Though Lenovo is now the top PC vendor, surpassing Hewlett-Packard, it has yet to solidify its mark in the server side of the business.  In the third quarter of 2013, it shipped 57,929 server units, a significant increase compared to the same quarter of 2012 when the company shipped 55,467.  Though the company’s server business is gaining traction, the increase in sales is still minute compared to that of HP, which sold 669,103 units in the same quarter, making the top server vendor for the third quarter of 2013.

The company remains positive especially when Intel’s Lenovo Haswell-based processors are set to come out in the third quarter of 2014.  Lenovo is looking to deliver flexible server offerings so customers can choose the right server for them.  This strategy will help Lenovo stand out from the likes of HP and Dell, who are all focusing on delivering converged offerings comprised of servers, software, networking and storage.

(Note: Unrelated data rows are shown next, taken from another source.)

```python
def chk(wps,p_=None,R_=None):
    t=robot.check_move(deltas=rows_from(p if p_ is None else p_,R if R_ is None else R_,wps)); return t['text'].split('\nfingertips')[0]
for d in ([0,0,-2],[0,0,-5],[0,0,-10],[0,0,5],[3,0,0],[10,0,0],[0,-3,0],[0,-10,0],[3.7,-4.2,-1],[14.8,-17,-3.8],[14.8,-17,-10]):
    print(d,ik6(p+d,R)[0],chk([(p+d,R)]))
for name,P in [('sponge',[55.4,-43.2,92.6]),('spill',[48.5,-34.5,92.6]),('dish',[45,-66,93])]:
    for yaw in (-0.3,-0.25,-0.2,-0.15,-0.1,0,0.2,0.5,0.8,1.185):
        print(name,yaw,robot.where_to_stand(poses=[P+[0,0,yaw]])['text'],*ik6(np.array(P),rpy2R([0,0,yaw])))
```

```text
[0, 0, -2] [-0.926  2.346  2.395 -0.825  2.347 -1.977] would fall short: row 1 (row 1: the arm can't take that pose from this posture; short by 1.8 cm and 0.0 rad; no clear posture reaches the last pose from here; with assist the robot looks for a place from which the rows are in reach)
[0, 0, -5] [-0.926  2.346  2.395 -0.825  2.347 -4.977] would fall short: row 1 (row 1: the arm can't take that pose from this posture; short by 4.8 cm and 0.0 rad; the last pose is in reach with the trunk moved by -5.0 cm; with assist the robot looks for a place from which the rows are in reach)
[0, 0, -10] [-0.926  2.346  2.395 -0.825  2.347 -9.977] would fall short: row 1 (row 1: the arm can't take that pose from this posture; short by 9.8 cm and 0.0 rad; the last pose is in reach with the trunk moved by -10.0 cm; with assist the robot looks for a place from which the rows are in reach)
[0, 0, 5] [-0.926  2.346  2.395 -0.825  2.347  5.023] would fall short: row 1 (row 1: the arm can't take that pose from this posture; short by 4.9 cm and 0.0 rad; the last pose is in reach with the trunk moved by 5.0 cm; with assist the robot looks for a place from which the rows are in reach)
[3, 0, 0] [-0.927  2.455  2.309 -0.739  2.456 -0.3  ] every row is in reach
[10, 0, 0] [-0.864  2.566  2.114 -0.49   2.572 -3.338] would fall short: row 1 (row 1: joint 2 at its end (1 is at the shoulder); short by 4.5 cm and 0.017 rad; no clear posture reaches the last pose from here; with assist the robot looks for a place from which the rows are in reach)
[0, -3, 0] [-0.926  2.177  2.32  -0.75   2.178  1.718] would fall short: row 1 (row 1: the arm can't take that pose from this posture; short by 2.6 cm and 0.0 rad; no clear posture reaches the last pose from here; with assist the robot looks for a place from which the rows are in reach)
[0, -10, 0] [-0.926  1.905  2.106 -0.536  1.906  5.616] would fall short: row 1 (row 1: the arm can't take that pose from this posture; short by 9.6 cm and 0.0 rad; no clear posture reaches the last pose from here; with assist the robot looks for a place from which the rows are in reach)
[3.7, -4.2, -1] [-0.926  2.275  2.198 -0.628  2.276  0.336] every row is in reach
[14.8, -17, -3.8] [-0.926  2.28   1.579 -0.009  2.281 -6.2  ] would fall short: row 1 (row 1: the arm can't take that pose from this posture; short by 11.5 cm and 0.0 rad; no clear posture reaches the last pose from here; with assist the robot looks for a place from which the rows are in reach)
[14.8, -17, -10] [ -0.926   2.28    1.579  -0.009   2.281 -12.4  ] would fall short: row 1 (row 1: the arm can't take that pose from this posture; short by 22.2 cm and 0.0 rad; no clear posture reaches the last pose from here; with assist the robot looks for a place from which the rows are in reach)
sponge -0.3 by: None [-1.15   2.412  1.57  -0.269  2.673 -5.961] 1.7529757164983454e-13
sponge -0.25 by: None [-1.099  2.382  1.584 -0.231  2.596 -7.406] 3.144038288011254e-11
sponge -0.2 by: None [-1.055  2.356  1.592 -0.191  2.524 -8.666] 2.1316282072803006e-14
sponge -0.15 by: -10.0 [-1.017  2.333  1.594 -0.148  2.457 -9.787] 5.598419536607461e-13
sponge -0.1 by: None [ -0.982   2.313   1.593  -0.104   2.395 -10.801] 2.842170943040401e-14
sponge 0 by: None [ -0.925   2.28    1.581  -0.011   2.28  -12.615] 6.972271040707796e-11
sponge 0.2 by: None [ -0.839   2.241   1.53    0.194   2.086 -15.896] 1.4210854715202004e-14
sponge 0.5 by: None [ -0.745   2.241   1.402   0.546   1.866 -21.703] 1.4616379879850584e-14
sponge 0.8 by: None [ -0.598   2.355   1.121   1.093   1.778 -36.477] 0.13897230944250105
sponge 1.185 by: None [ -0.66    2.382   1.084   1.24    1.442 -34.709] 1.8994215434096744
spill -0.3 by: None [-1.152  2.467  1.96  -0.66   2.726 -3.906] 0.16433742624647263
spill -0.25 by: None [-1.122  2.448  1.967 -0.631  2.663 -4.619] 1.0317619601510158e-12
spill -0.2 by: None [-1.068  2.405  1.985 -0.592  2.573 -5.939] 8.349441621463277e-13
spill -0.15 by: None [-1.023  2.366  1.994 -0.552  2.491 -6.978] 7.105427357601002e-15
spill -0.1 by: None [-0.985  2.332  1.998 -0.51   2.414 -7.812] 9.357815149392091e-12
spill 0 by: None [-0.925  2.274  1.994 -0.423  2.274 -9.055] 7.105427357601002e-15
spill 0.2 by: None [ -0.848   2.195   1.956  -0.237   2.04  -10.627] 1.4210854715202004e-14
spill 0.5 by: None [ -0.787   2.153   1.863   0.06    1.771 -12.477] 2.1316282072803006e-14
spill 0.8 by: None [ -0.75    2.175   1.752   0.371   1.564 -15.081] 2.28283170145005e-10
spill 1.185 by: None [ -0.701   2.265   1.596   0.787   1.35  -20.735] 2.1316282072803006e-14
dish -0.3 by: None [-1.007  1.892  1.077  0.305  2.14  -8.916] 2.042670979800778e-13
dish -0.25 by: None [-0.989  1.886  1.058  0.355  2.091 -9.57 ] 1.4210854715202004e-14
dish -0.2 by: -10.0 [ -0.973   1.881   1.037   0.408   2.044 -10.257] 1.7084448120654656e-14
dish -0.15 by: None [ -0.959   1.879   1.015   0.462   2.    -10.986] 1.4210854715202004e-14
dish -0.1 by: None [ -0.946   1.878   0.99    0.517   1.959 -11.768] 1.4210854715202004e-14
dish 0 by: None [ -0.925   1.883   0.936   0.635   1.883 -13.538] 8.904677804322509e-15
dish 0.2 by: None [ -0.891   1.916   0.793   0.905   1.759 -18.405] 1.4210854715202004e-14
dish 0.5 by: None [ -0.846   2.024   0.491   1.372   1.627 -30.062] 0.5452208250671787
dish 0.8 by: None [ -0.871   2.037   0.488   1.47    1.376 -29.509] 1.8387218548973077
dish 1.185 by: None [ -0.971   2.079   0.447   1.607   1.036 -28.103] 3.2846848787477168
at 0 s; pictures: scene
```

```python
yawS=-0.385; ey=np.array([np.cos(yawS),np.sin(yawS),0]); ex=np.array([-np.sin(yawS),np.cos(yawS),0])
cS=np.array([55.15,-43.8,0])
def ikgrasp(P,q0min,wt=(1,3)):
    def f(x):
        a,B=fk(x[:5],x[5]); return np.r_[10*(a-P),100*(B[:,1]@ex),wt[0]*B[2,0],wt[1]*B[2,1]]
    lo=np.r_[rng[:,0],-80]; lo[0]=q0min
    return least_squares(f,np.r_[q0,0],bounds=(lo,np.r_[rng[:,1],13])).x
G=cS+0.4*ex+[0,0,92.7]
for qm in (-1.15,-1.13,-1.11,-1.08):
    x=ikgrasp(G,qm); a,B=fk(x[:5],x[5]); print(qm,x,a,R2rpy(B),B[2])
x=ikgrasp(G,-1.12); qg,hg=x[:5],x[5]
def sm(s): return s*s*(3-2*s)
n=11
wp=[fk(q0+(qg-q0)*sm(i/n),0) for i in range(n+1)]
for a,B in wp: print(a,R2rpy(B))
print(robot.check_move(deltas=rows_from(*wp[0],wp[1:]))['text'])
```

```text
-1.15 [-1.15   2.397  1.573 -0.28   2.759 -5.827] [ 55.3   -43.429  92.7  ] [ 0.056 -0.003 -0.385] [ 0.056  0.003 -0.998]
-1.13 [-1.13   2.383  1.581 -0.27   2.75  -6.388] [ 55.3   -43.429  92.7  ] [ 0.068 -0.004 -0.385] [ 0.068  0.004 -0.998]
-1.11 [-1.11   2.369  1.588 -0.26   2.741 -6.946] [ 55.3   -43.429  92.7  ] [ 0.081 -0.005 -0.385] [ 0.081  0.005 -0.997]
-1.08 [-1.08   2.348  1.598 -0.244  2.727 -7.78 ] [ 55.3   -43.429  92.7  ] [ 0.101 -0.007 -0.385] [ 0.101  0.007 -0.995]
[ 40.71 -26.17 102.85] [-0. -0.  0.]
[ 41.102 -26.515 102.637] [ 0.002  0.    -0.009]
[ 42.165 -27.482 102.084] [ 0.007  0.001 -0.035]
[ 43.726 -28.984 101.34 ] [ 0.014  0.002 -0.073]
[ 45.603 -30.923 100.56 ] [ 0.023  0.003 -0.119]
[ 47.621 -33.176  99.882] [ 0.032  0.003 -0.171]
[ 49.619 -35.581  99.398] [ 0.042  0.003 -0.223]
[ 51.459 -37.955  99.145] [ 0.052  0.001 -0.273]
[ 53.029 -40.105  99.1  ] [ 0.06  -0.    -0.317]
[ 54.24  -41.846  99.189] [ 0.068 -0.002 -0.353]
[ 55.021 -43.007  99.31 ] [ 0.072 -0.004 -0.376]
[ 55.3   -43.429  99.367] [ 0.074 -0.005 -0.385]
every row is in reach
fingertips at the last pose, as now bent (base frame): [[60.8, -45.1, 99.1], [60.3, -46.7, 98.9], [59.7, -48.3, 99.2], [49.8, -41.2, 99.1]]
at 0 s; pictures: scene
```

“Even though I could have a converged system … I bet 70 percent of the market doesn’t consume infrastructure in that manner,” Guillen said. “We think there’s a lot of technology in the supply base that’s not owned by Dell, HP and IBM that could help drive the efficiency of workloads much better.”

This is why the purchase of IBM’s server business is so important to Lenovo’s long term strategy, as it enhances the foundation for its own hardware portfolio and diversify away from the PC market.

  • Invested in software

Even as Lenovo bulks up its hardware portfolio, it will need to layer software on top of its physical components in order to truly compete for positioning as the enterprise seeks modern data center infrastructure.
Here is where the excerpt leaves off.